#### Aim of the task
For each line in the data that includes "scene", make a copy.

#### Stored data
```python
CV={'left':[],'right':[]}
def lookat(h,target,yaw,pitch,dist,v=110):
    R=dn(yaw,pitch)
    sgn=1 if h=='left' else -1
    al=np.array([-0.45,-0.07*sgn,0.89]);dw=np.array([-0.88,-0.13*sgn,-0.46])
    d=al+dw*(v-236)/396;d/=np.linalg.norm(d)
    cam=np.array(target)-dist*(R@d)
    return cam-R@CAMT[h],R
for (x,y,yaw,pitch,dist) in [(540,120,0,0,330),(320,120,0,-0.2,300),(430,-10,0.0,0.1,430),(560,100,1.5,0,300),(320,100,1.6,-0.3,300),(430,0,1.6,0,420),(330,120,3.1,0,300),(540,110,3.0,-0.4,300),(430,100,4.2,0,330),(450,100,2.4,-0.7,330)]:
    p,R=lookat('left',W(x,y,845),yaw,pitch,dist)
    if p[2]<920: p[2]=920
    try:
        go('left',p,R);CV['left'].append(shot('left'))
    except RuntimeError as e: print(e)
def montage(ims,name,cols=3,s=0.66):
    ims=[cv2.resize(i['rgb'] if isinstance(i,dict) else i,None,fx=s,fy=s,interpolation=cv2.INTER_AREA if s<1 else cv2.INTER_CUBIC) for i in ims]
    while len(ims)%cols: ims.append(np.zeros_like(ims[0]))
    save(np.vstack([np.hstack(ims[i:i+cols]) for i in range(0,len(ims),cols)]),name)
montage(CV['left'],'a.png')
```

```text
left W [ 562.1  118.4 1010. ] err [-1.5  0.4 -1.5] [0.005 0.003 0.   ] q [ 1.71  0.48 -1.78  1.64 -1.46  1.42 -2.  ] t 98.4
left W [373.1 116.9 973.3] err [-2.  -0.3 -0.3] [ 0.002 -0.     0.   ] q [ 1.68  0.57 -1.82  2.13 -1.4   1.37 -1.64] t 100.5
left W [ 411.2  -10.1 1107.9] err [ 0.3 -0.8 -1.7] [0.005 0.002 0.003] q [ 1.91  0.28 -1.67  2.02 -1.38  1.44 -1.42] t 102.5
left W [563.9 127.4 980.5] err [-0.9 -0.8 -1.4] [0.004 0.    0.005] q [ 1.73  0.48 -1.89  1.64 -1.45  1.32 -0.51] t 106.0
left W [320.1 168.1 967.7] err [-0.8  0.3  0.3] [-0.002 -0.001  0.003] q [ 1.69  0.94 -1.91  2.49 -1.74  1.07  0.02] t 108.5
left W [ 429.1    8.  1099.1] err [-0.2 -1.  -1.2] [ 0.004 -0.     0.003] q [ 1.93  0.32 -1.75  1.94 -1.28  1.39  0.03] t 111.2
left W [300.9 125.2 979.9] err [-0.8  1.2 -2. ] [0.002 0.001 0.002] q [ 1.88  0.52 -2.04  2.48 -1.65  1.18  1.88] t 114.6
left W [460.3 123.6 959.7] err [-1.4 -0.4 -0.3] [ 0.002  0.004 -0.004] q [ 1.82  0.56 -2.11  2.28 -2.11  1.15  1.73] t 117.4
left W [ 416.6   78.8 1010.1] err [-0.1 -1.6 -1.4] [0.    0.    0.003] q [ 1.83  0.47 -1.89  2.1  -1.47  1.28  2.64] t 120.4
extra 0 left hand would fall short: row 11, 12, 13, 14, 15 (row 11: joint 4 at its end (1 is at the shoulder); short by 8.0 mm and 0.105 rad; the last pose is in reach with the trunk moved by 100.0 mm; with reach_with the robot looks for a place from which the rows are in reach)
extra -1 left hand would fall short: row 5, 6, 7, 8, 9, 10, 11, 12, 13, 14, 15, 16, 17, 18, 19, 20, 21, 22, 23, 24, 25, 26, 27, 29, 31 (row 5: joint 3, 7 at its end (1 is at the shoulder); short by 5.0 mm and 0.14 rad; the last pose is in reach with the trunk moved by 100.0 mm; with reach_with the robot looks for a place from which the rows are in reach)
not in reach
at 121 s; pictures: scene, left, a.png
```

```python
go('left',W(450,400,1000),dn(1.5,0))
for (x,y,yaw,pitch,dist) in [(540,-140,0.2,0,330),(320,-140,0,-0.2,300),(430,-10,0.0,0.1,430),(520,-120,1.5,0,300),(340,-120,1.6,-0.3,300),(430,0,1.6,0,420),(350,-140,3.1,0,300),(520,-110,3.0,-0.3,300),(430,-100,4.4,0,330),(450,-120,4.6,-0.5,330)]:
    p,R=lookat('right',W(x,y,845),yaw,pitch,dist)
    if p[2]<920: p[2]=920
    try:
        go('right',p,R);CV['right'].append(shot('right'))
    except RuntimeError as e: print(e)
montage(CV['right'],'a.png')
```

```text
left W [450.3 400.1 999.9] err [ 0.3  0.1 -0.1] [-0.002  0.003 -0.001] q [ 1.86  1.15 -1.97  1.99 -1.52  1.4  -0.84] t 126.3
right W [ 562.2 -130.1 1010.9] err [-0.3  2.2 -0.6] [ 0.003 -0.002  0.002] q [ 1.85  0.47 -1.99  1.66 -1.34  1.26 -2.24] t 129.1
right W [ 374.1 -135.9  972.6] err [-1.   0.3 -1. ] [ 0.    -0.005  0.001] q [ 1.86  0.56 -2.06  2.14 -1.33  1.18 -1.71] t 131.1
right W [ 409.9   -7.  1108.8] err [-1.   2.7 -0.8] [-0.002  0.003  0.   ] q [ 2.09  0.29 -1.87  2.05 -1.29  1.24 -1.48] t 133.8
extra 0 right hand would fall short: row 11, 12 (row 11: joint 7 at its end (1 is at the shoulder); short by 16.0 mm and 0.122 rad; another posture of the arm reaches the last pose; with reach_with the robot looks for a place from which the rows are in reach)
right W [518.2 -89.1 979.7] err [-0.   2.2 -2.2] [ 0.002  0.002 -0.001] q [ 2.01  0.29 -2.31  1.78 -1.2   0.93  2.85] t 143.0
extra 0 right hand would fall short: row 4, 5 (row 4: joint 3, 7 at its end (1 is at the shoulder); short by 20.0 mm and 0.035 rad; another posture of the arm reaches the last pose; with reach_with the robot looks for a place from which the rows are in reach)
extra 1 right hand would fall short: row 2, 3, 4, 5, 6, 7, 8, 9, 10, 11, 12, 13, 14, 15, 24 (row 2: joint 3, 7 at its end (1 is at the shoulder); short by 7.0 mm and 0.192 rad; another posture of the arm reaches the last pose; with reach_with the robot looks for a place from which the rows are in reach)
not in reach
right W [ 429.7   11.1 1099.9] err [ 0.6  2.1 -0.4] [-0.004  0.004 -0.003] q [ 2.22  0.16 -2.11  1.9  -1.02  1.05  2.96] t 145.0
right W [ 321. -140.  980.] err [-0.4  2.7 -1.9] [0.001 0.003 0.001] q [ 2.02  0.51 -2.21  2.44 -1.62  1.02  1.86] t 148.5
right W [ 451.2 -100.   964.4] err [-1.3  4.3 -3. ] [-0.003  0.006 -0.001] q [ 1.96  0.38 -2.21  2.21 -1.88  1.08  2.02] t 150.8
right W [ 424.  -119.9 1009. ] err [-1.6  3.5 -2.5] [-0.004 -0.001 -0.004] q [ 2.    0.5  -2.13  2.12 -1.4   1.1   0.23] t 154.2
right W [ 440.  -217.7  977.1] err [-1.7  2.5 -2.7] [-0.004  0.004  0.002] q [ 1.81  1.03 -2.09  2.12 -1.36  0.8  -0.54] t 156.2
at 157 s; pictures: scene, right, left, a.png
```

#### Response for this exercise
at 121 s; pictures: scene, left, a.png
at 157 s; pictures: scene, right, left, a.png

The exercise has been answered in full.